Sending Out Poems: The Backstory

One day before the COVID pandemic struck and shut down New York City, we arrived in Mexico, in San Miguel de Allende, for what was to have been our annual month long stay. Given growing health risks in New York, the seemingly lower risk in Mexico, and the generosity of friends, we decided to extend our time. We were in Mexico until early June, nearly two months longer than planned.

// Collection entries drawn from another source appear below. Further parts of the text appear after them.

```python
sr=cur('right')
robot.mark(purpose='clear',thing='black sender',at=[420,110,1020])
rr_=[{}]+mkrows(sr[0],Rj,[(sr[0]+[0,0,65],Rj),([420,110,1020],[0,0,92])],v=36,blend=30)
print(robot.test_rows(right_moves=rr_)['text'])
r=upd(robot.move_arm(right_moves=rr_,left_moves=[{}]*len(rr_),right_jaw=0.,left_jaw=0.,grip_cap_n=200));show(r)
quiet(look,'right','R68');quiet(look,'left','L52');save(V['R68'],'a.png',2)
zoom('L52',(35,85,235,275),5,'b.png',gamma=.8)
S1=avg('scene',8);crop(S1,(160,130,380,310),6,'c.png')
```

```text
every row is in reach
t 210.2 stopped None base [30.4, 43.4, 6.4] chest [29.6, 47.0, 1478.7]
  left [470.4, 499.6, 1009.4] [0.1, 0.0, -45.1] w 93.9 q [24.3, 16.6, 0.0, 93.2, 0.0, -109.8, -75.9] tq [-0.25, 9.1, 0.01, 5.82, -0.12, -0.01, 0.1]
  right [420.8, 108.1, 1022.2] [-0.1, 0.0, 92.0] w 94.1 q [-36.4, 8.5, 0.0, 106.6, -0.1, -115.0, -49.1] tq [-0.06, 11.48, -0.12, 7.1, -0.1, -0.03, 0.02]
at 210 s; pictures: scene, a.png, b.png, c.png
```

As a way of keeping in contact with friends and family while we were away from home, within our first week, I began sending out daily poems to people through email. The launch was set by a group email from my friend, Michelle Fine, who wrote to current and former friends and family of the CUNY Graduate Center to check in on how we all were doing. I responded to her and her full list with a poem. Since then, the list of "Poetry Friends" has grown and nearly 350 poems and wise words have been delivered. The poetry posting has become an important part of my morning ritual, a very rewarding way of being in contact with others during this very difficult time we are all struggling to get through.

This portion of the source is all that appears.